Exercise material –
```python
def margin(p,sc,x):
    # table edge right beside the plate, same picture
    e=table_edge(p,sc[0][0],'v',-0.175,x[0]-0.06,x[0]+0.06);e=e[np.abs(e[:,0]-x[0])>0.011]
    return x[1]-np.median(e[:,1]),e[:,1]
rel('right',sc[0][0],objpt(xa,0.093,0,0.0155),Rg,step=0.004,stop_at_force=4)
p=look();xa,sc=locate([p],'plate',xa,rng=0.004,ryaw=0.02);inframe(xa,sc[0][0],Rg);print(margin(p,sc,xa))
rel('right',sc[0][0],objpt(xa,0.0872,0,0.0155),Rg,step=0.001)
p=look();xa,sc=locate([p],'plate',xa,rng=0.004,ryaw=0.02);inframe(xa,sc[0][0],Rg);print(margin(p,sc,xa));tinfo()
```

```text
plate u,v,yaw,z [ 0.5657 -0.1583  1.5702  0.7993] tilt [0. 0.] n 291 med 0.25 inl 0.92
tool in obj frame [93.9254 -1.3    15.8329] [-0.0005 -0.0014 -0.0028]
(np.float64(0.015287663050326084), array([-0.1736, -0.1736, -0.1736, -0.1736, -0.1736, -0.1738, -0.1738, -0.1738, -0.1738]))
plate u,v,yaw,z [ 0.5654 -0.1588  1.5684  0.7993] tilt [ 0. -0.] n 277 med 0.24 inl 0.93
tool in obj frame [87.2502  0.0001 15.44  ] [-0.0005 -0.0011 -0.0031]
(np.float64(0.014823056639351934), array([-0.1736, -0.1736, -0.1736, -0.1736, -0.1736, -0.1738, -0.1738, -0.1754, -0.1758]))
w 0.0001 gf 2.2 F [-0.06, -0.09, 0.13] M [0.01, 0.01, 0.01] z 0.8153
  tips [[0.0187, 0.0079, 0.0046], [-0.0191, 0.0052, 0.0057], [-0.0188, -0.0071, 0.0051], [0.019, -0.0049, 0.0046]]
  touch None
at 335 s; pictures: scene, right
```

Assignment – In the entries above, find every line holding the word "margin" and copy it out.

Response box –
def margin(p,sc,x):
p=look();xa,sc=locate([p],'plate',xa,rng=0.004,ryaw=0.02);inframe(xa,sc[0][0],Rg);print(margin(p,sc,xa))
p=look();xa,sc=locate([p],'plate',xa,rng=0.004,ryaw=0.02);inframe(xa,sc[0][0],Rg);print(margin(p,sc,xa));tinfo()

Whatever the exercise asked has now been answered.